1. A display device for a vehicle for representing image information that can be seen by at least one vehicle occupant, the display device comprising:

a lighting unit; and

a display unit,

wherein the lighting unit is designed as at least one laser, and at least some sections of the display unit are formed from at least one of at least one electroactive polymer and a chromogenic material.

2. The display device as claimed in claim 1, wherein the chromogenic material comprises at least one of electrically activatable and non-electrically activatable components.

3. The display device as claimed in claim 1, wherein some sections of the display unit can be caused to vibrate in at least one translational direction.

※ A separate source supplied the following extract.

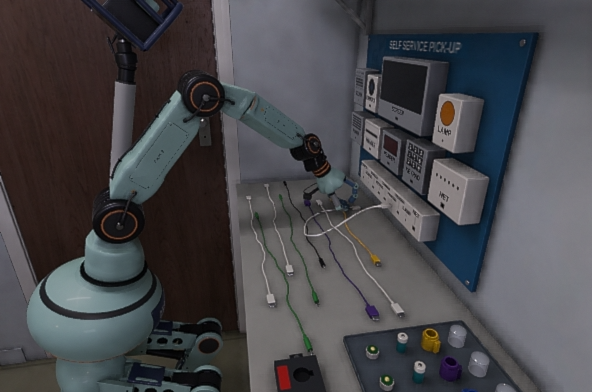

4. The display device as claimed in claim 1, wherein the electroactive polymer is designed as an electrostrictive dielectric, ferroelectric or as a liquid-crystal-based polymer.

5. The display device as claimed in claim 1, wherein a change in a shape of the electroactive polymer and a resultant at least one of translational and rotational movement of the display unit is at least one of controllable and regulatable by the application of a voltage.

6. The display device as claimed in claim 1, wherein the entire display unit is formed from chromogenic material or electroactive polymer.

7. The display device as claimed in claim 1, wherein electrodes for coupling to an energy source are arranged marginally on the display unit.

8. A method for operating a display device as claimed in claim 1, wherein the at least one of:

a transparency at least of sections of the display unit of chromogenic material is at least one of controlled and regulated,

sections of the display unit of electroactive polymer are caused to vibrate in at least one of a translational and rotational direction, and

a lighting unit designed as laser is operated in a frequency-modulated or phase-modulated manner.

9. The method as claimed in claim 9, wherein the display unit is caused to vibrate in at least one of a translational and rotational direction by the application of an electrical voltage to the electroactive polymer and in a resultant change in shape thereof.